Living in DC among the educationally and monetarily privileged is often a disconcerting feeling. Friends and acquaintances hold degrees from reputable universities and colleges, frequently more than one. At times, I must admit I feel as though I missed out on something important. Often I believe that my own academic career was inferior. As is often the case in many situations, my self-admitted inferiority complex turns to resentment in a snap of the fingers. I recognize this is not an especially fair notion to hold, but instant emotional responses are not always rational. One might call it a particularly commonplace chip on the shoulder.
Until halfway through high school, I was on a track to win a scholarship to a prestigious school. Many who knew me back then assumed that outcome was all but assured. But I got sick, really sick. For the first time, I suffered with long-lasting and serious periods of depression. Because of the severity of the symptoms, frequent hospitalization became almost a way of life. My GPA plummeted and by the time I limped across the finish line, the only options available to me were in Alabama. I sensibly enrolled in a state school close to home, where I could be close to my doctors. It was a smart decision, but one that killed a little bit of my spirit.

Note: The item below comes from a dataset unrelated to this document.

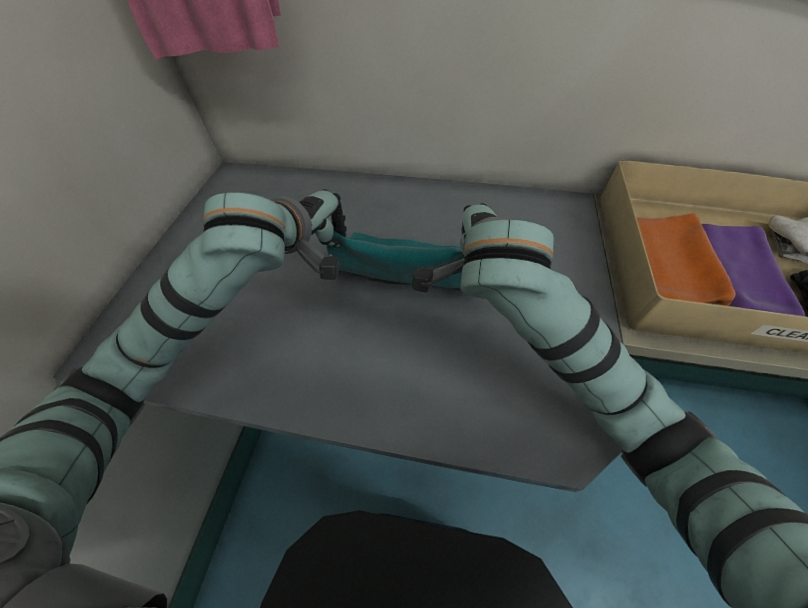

I began my undergraduate career in a school with very few women’s studies classes and approximately one class in queer theory. We’ve often talked about the real world value of such majors and minors, when they are even available. That’s not exactly where I’m going with this post. Had there been more options to me, I know I would have deliberately left electives open specifically for the purpose. I am envious of the programs across the country that provide ample classes in women’s studies, gender studies, or queer studies. The anxious masculinity which often attempts to manifest itself had quite a hold on me in a younger year. I have pondered since then whether I might have reached conclusions earlier I only achieved relatively recently. I realize that I was struggling with my own concept of masculinity and it took years of self-examination to really begin to find some peace of mind.
At times I observe the behavior of certain men on feminist websites or on feminist topics, usually in the comment sections. There would have been a time where I would have conceded many a straw man argument. I might have even agreed with a particularly irrelevant hairsplitting point, feeling my own masculinity somehow under attack. The violently misogynist commenters are very different. The ones who use violent language to express their feelings of insecurity and rejection have never won anything but my contempt. They should probably win my eventual sympathy, but I’m afraid I’m not quite there yet. It is ones who are only a few degrees away from greater understanding who often linger in my thoughts.
I am speaking of class distinctions here to some extent. Simple economics are partially a result, though other factors dictate how any culture or sub-culture perceives that men ought to act or ought to present their feelings. There must be a group mentality in place that provides men the ability to be vulnerable and examine masculinity as a gender construct, not as irrefutable fact. As it stands now, the available educational resources are frustratingly limited in scope. As limited as they are for women and deconstructing gender, they are even more so for men. I don’t mean to talk about men as some singular entity. Men are different from each other, very different, even if gender roles insist to the contrary. Some men will naturally be inclined to look outside the gender box and others will not.
Often we express no small indignation when women’s reproductive rights are infringed, particularly by proposed legislation. I am, of course, referring to Mississippi’s recently failed ballot initiative here. While I am frustrated at those who wanted to define an embryo as a person, I do also understand their chip on the shoulder attitudes. It is an attitude of the unheard, the financially impoverished, and the automatically disqualified because of a lack of privilege. It is a perspective of those who went to Ole Miss, Mississippi State, or Southern Miss, not Columbia, Rutgers, or the University of Chicago. It is peculiar that while we may entertain anti-intellectual views, we still value higher education as a basic social value. We have a love/hate relationship with education in this country and we may always have.
And it isn’t until we seriously close a gap in basic economic inequality that these resentments will subside. I grew up eating fast food on a consistent basis, for example. Many of the people with whom I now associate find this disgusting. They were raised by exacting, exceptionally health conscious parents. But often lacking adequate economic resources and possessing a very different cultural mindset, no one finds anything wrong with a diet full of starch and saturated fat. It is this disconnect that does not create understanding, instead those who oppose us are mysterious. There is nothing quite as offensive as that which we cannot understand.